Historical Setting: 793 C.E. Skåne
The dark emptiness of grief —
She shouts her enticements to my back as I am walking away, inland, maybe, following this river back to its source.
She raises her voice, “You’re right. We don’t have any rune for this, and even laying one rune on another we have none!”
“There is nothing to say, Sjókona. I’m grieving.”
“Consider ‘dagaz’ for light of the gods… You need to learn more before you can know anything. You are walking into a day of darkness.”
As I set enough distance between us now, I can barely hear her shouting unknown words at me. Maybe they are accusations cursing me with some kind of holy darkness.
I’m pretty sure a dearth of explanation isn’t the cause of my grief. Grief happens among Christians and Pagens as well. Simply, love is missing. We, who are of earth, tend to make this love thing — this all-encompassing God and heaven who is a god bigger than words can say — into something small and earthly or simply an afterthought to impose a waxen seal on a document of words. If love is real, so is the void when it is gone. And if love is small and manageable, so is the void it leaves. But I’m not managing the void well.
Walking toward the mountains, what looks to be a river is really a deep bay, a long finger of the sea reaching between the rising mountains. The river of tide water curls into a harbor, here, and even the sea drinks from the fresh springs off the mountainsides.
As I had guessed a shipyard is here. It is a busy place in this season.

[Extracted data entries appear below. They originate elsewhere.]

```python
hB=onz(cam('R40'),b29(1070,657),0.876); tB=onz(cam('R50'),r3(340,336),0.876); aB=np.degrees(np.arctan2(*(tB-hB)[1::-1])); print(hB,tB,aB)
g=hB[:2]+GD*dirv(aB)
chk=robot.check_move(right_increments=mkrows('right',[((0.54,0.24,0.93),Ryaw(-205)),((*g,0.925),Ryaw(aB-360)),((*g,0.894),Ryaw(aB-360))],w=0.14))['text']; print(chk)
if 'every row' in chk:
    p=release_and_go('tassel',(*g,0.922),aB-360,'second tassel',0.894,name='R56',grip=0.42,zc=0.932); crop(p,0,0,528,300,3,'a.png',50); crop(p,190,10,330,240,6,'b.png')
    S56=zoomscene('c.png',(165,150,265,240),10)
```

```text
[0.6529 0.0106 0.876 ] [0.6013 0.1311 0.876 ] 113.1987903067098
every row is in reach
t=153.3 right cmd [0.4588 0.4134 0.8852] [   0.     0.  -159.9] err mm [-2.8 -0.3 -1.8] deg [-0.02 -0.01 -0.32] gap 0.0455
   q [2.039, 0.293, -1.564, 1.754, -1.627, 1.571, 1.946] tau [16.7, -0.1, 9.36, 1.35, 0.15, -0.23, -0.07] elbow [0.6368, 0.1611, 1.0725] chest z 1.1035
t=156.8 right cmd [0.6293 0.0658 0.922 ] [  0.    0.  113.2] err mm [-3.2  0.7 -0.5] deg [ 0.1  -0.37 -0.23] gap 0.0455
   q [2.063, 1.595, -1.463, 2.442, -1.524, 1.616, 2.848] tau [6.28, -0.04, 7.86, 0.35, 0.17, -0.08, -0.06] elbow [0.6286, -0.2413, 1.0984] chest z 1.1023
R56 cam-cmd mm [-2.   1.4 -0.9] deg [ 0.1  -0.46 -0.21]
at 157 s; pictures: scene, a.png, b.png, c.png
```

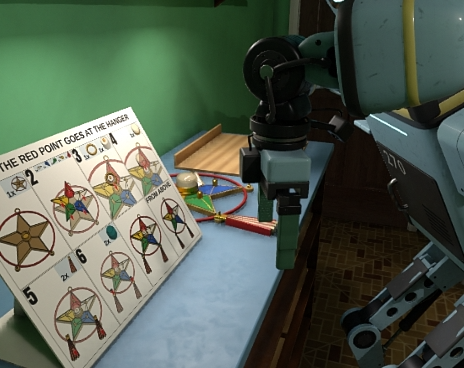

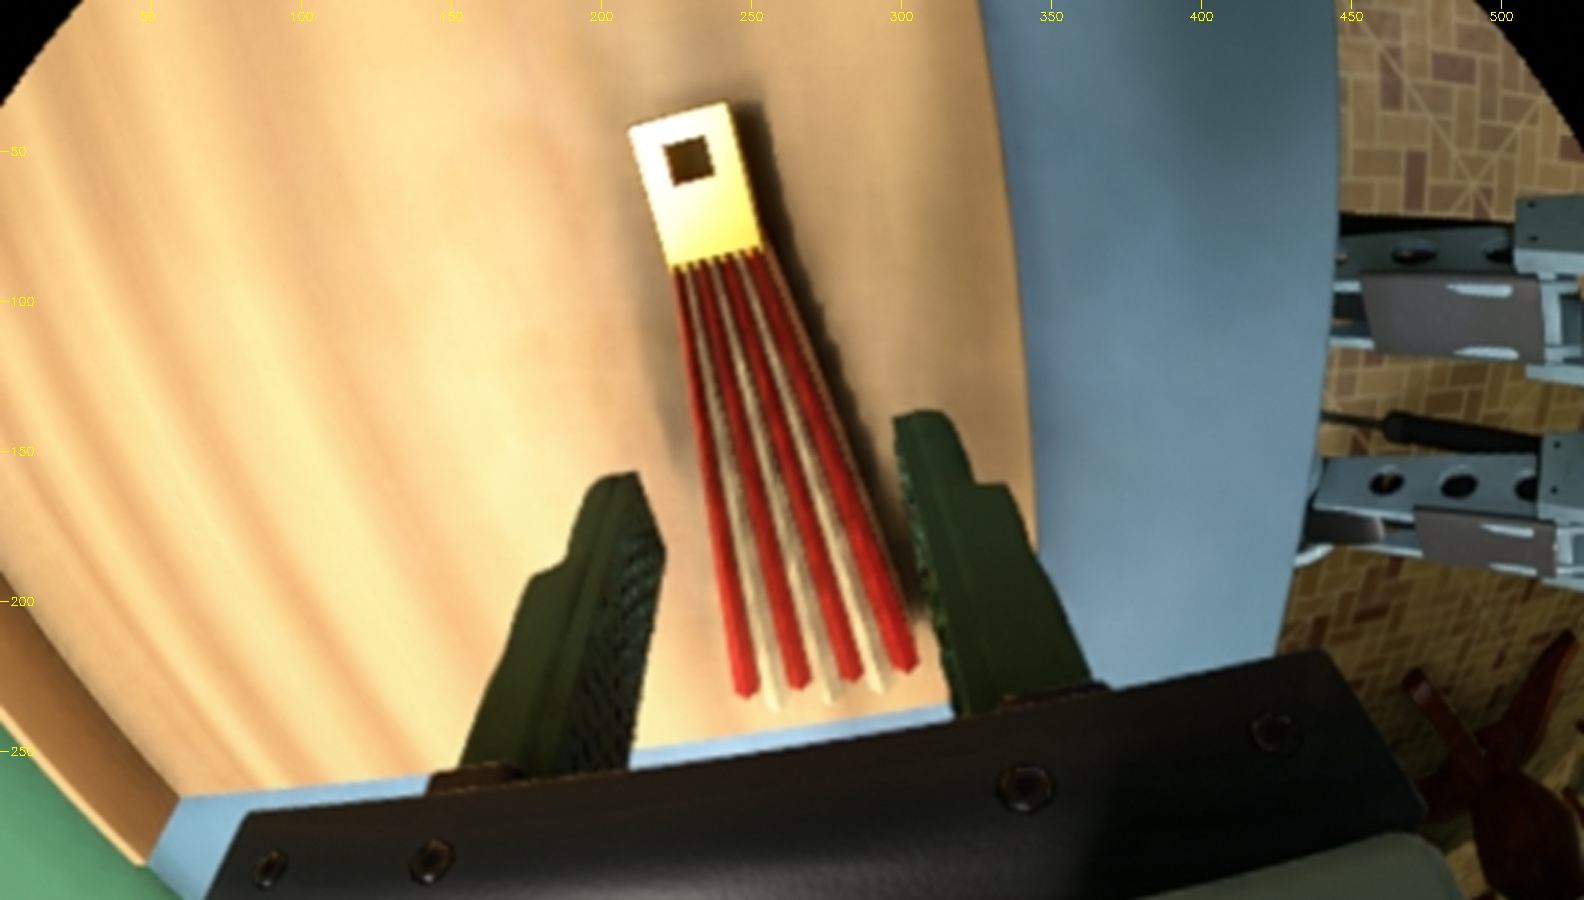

Fresh streams, flowing free of ice again, and the wanderlust of human loves billow where the west winds don’t go. So, yes, rowers are needed. I don’t need complicated words to sign on to this work.
I find one of the sailors who rode across the sea with Sjókona and I on our journey here. With the few words I know, and some scratches in the sand, I can let them know she’s alone there. Maybe that’s as she wishes to be. If it isn’t, she can ask them to take her home. I will be a rower on a different boat then.
There are no expectations or obligations owning me so I’ll take up an oar and go wherever this ship goes. There is very little difference between being free and being lost.